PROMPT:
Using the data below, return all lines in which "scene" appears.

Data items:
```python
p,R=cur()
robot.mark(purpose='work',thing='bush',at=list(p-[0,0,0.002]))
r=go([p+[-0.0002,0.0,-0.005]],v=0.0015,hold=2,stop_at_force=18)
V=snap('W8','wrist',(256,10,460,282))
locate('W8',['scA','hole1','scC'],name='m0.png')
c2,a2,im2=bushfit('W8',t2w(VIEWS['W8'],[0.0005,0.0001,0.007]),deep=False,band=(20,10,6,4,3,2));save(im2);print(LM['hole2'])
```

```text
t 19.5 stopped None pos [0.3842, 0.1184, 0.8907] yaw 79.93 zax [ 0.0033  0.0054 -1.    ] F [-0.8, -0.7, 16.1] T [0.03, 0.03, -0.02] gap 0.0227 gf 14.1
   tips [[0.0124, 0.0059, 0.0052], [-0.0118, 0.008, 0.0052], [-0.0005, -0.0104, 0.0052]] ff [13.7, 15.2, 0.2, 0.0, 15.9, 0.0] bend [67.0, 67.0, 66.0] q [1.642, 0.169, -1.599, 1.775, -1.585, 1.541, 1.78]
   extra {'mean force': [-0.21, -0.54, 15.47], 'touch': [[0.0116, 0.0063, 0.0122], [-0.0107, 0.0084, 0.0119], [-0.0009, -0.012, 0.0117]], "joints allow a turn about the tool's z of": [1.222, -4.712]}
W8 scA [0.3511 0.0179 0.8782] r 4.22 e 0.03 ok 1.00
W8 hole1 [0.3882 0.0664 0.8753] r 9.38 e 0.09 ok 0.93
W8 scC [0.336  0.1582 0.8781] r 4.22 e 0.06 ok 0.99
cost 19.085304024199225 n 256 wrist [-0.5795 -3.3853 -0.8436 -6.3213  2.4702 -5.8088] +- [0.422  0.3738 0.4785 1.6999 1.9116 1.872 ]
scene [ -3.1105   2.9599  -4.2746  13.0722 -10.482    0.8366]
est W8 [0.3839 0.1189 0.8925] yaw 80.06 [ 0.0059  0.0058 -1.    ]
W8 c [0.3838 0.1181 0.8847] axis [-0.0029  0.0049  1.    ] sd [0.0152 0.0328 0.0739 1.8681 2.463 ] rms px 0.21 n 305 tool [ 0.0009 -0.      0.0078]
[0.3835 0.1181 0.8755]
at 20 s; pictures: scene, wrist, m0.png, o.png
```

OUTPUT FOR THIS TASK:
scene [ -3.1105   2.9599  -4.2746  13.0722 -10.482    0.8366]
at 20 s; pictures: scene, wrist, m0.png, o.png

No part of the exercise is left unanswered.